Je commence par la justice administrative, objet du rapport pour avis de M. Détraigne.

L'avis de la commission des lois porte sur les crédits de la justice administrative regroupés au sein du programme « Conseil d'État et autres juridictions administratives » de la présente mission.

Ce programme bénéficie de conditions budgétaires favorables par rapport à la plupart des autres programmes budgétaires que nous avons examinés.

Ainsi, si les autorisations d'engagement marquent le pas après les efforts des années précédentes sur le plan de l'immobilier comme sur celui des créations d'emploi, les crédits de paiement continuent d'augmenter conformément à ce que la programmation pluriannuelle 2011-2013 prévoyait.

J'observe également que les juridictions administratives bénéficient de conditions privilégiées d'exécution budgétaire, puisqu'elles continuent d'être exonérées de la mise en réserve de crédits en début de gestion. C'est là un avantage certain.

Monsieur le ministre, pourquoi les juridictions judiciaires ne bénéficieraient-elles pas du même traitement, alors que leur situation est certainement aussi difficile que celle des juridictions administratives ?

L'année 2012, comme les années précédentes, sera marquée par une progression annoncée du contentieux administratif et, particulièrement, du contentieux le plus inflationniste, celui des étrangers, qui représente déjà un quart du contentieux en première instance et la moitié en appel.

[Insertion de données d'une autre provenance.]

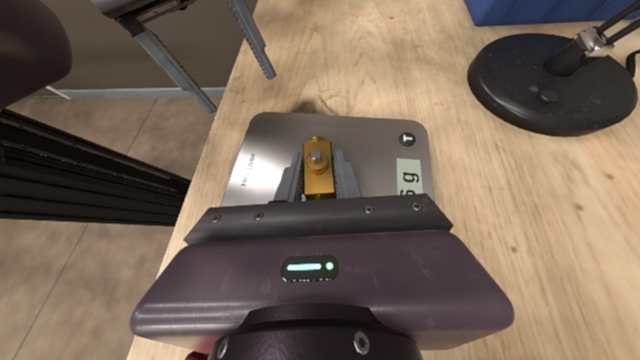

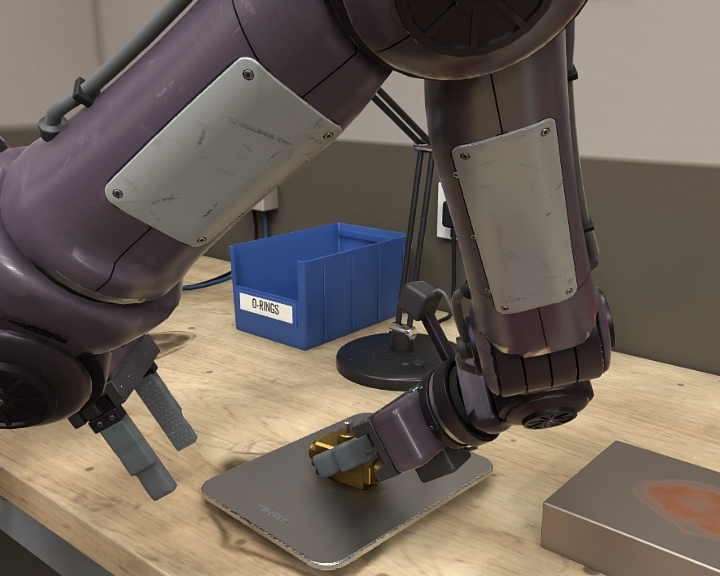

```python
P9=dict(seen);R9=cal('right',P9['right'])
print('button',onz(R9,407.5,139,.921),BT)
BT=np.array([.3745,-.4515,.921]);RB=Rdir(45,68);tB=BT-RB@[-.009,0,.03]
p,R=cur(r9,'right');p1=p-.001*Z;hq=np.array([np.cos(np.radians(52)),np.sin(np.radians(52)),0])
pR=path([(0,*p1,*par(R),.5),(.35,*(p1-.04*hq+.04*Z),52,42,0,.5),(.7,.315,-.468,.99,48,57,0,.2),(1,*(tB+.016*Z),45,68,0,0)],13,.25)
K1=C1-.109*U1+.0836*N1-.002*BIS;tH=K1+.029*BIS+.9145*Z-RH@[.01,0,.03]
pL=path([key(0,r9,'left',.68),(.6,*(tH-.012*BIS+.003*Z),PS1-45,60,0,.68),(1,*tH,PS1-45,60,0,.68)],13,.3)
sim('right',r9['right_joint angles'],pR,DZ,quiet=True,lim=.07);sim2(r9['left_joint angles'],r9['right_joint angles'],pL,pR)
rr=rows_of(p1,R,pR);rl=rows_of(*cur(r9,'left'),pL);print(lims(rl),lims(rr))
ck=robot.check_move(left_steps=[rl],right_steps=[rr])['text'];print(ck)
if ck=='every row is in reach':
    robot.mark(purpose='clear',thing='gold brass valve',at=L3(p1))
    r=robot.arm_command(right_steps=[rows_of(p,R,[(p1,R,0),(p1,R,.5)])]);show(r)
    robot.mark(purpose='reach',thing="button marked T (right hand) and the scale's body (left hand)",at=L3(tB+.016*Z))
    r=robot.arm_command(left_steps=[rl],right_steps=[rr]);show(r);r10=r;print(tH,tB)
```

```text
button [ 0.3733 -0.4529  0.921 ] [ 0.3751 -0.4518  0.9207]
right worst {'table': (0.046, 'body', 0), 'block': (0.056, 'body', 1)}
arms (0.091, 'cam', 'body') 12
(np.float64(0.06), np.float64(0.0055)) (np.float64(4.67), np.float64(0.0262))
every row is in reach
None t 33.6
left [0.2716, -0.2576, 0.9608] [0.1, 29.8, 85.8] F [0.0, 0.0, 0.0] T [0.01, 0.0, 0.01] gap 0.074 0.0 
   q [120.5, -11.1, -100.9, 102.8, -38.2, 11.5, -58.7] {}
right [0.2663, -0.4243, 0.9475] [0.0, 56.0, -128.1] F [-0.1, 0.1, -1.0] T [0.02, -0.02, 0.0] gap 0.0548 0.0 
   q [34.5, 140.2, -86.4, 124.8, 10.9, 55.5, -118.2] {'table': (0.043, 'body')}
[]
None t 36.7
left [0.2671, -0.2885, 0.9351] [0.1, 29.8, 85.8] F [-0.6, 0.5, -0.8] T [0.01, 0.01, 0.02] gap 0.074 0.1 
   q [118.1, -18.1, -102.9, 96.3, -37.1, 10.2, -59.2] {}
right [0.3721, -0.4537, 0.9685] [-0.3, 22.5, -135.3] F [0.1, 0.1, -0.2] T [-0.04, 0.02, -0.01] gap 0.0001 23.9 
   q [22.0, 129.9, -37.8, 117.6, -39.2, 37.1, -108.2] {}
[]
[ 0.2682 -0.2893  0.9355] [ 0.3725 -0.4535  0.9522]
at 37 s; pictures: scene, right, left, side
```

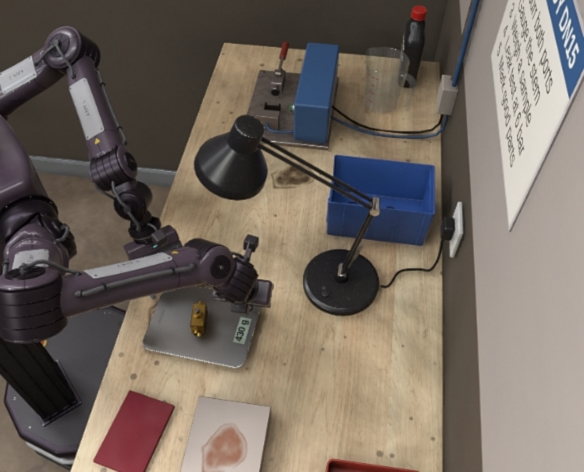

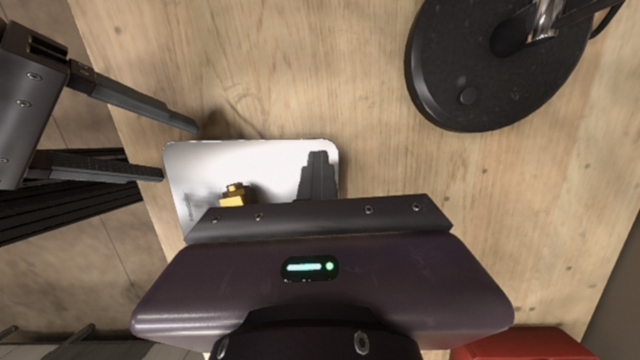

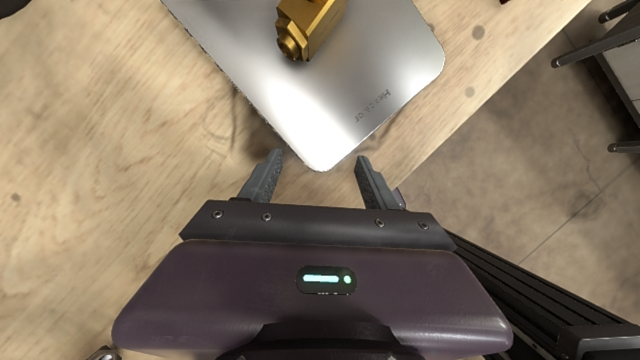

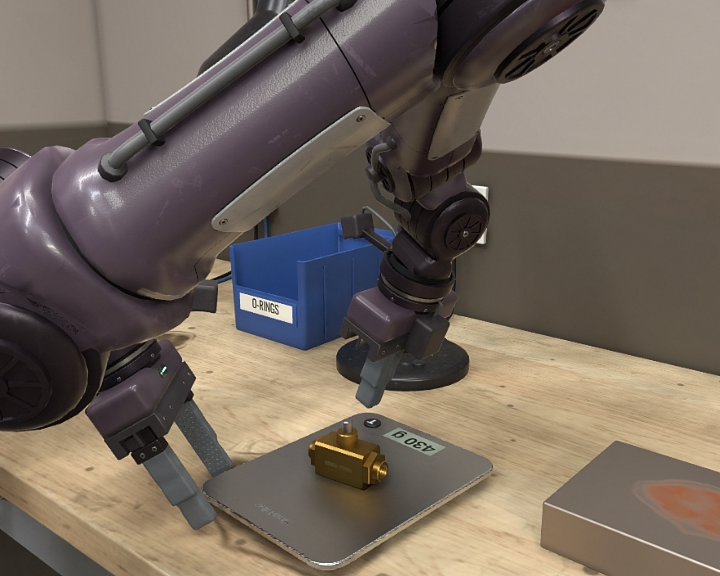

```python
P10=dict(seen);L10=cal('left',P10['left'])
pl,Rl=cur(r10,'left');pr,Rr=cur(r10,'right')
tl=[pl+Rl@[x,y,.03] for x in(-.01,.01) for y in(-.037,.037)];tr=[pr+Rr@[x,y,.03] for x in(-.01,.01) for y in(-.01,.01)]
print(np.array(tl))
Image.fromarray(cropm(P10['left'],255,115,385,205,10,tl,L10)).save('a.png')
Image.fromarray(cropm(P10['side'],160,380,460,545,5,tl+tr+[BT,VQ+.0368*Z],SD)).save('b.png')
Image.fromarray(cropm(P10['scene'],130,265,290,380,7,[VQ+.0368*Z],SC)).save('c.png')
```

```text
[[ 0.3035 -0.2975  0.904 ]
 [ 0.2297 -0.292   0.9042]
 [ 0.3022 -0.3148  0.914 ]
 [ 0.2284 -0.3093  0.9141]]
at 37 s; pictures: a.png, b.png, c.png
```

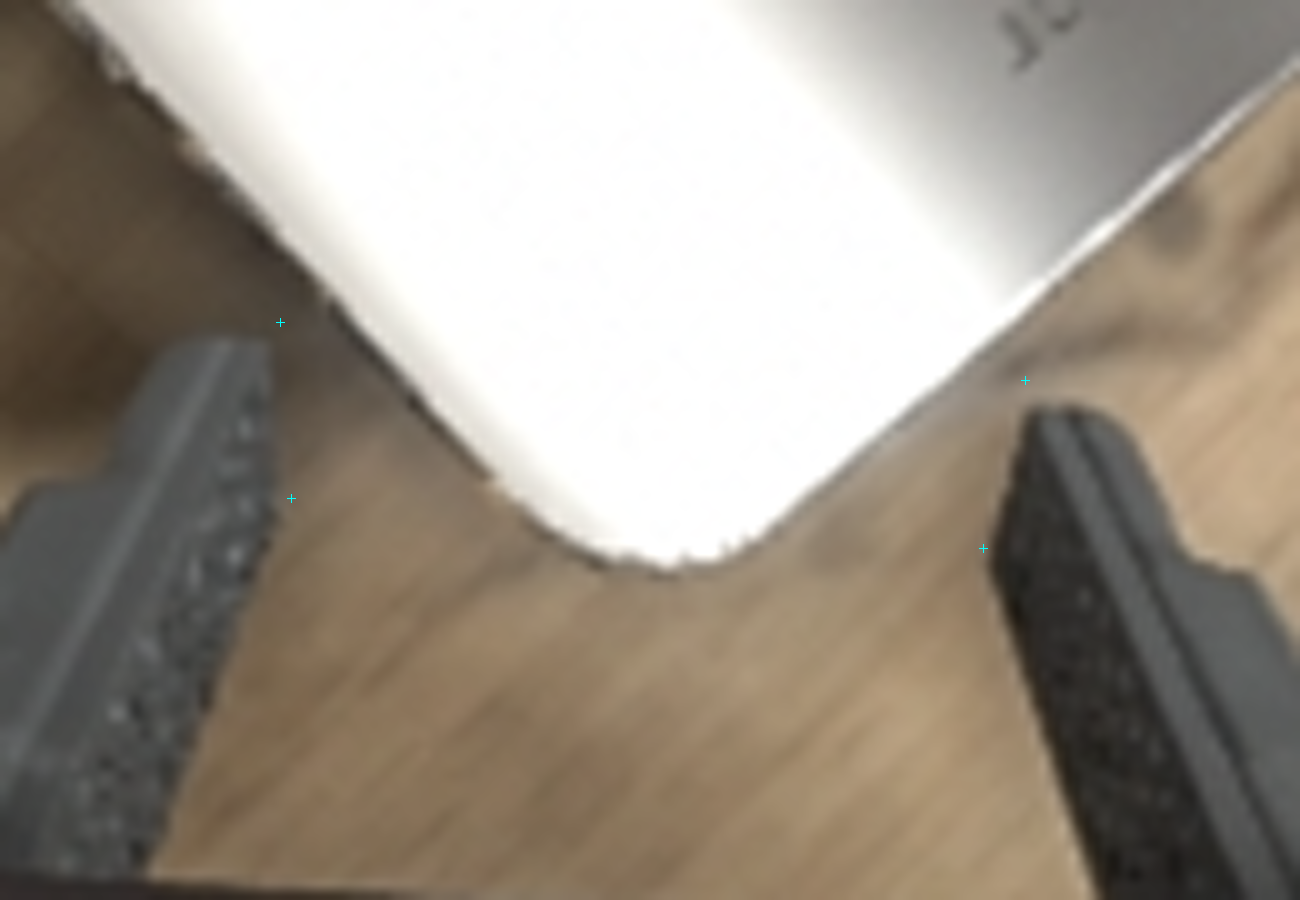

En effet, la loi relative à l'immigration, à l'intégration et à la nationalité du 16 juin dernier a inversé le calendrier d'intervention du juge administratif et du juge judiciaire dans le contentieux de l'éloignement et de la rétention administrative. Selon toute vraisemblance, les magistrats administratifs seront saisis plus fréquemment par les justiciables, avec des questions à trancher plus nombreuses pouvant concerner le principe même de l'éloignement, le cas échéant l'absence de délai de retour volontaire laissé à l'étranger, le choix du pays de destination, le bien-fondé de son placement en rétention ou le prononcé d'une interdiction de retour.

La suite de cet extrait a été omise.